Part Two
It seems this teacher sharing concept is a win/win for both schools. Public schools get to increase enrollment numbers, thus increasing per-pupil funding. The parochial school fills a non-core position without paying one dime. In this economy saving money matters.
One concern I have with the program has nothing to do with its immediate impact. Let's look past the curb, around the bend, down the road. Will parochial schools that use shared-teachers ever give them up voluntarily? Will parochial schools that haven't paid salary and benefits, suddenly start paying? Hmmm, I may not be a finance major but I have been to enough voters meetings to know the answer to that question.

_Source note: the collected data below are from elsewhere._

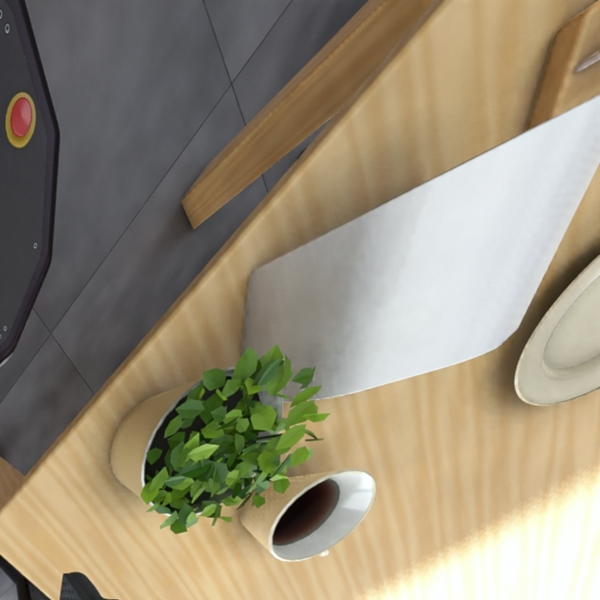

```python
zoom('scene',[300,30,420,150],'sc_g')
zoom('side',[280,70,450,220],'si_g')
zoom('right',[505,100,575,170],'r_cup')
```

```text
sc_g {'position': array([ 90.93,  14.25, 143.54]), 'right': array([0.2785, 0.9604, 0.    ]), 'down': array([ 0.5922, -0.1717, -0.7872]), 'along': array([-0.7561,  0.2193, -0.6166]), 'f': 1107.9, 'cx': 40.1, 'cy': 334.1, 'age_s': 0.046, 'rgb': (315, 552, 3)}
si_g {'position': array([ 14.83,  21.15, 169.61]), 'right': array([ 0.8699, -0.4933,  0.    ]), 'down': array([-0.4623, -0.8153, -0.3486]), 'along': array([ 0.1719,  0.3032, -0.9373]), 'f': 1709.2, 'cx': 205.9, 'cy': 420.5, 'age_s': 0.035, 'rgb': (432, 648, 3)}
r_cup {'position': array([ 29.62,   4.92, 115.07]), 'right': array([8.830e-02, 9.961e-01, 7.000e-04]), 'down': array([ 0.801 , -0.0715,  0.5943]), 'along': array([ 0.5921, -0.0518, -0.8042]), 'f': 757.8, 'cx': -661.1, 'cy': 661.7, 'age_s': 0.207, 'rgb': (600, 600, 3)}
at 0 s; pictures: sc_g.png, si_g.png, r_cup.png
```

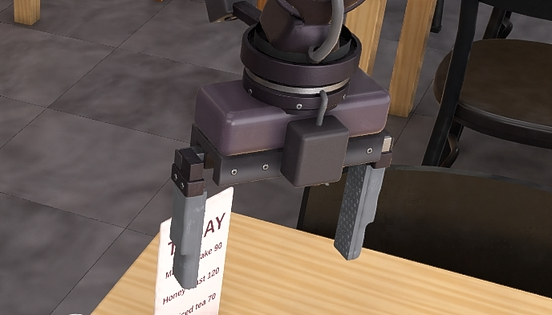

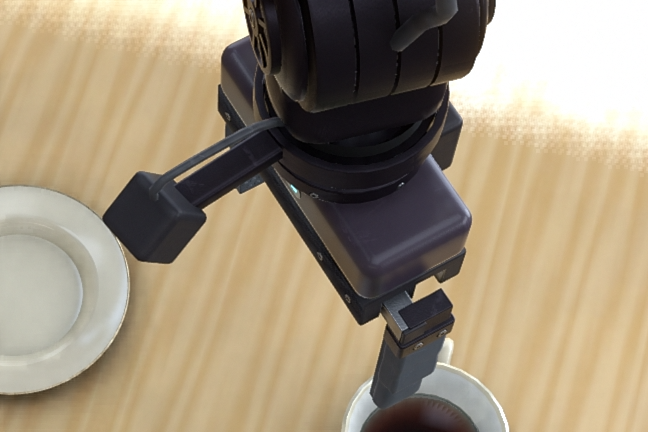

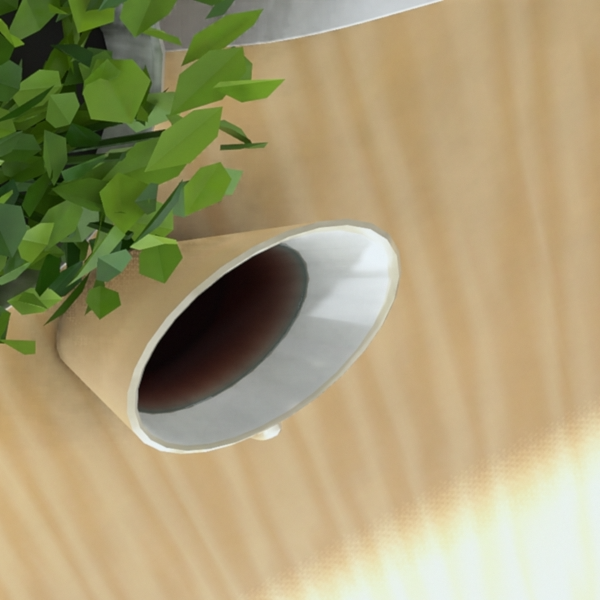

Here's where my concern surfaces. What happens to the Concordia University Ann Arbor graduate who is majoring in physical education or art or computers? Those jobs are slowly diminishing because of this shared-teacher conundrum. So after four, but most likely five, years of attending a Concordia, graduates discover their jobs have been parcelled out to public school teachers?
The effects continue. How long will it be before Concordia computer teachers, art teachers and physical education teachers look to the future and find their future fuzzy? If Lutheran grade schools and high school, that support the Concordia University System, don't support its graduates with jobs, why would those students continue attending the Concordias?
Yes, that's a rhetorical question.
More concerns surface in the next chapter...edition...post.
1 comment:
I thought of another objection, though it isn't exactly with the program.
Music is not a "non-core" subject. It's part of the core for Lutherans, just like Religion is part of the core. So you can't contract/share out your music teacher. Obviously nearly everyone does that already... that's bad for the "Lutheran" side of our schools.